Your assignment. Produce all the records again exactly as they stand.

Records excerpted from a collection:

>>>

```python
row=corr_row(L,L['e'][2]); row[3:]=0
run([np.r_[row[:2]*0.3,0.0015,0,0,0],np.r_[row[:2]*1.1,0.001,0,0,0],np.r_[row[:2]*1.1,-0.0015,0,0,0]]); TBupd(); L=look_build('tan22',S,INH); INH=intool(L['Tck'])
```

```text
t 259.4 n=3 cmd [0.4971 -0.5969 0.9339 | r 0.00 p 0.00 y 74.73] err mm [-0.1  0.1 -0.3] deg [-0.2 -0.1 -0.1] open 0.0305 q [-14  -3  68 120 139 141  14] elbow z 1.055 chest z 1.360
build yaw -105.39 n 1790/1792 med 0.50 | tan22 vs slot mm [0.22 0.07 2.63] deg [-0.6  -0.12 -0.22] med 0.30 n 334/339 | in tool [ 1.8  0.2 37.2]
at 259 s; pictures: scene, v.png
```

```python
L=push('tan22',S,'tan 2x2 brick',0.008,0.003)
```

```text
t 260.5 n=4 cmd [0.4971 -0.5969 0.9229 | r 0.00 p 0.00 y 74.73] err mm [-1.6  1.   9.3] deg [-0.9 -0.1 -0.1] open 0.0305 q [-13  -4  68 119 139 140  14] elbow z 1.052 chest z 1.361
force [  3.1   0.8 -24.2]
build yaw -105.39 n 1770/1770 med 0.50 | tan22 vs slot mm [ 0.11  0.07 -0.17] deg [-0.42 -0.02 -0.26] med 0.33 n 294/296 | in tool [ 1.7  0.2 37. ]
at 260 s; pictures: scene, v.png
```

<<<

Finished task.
```python
row=corr_row(L,L['e'][2]); row[3:]=0
run([np.r_[row[:2]*0.3,0.0015,0,0,0],np.r_[row[:2]*1.1,0.001,0,0,0],np.r_[row[:2]*1.1,-0.0015,0,0,0]]); TBupd(); L=look_build('tan22',S,INH); INH=intool(L['Tck'])
```

```text
t 259.4 n=3 cmd [0.4971 -0.5969 0.9339 | r 0.00 p 0.00 y 74.73] err mm [-0.1  0.1 -0.3] deg [-0.2 -0.1 -0.1] open 0.0305 q [-14  -3  68 120 139 141  14] elbow z 1.055 chest z 1.360
build yaw -105.39 n 1790/1792 med 0.50 | tan22 vs slot mm [0.22 0.07 2.63] deg [-0.6  -0.12 -0.22] med 0.30 n 334/339 | in tool [ 1.8  0.2 37.2]
at 259 s; pictures: scene, v.png
```

```python
L=push('tan22',S,'tan 2x2 brick',0.008,0.003)
```

```text
t 260.5 n=4 cmd [0.4971 -0.5969 0.9229 | r 0.00 p 0.00 y 74.73] err mm [-1.6  1.   9.3] deg [-0.9 -0.1 -0.1] open 0.0305 q [-13  -4  68 119 139 140  14] elbow z 1.052 chest z 1.361
force [  3.1   0.8 -24.2]
build yaw -105.39 n 1770/1770 med 0.50 | tan22 vs slot mm [ 0.11  0.07 -0.17] deg [-0.42 -0.02 -0.26] med 0.33 n 294/296 | in tool [ 1.7  0.2 37. ]
at 260 s; pictures: scene, v.png
```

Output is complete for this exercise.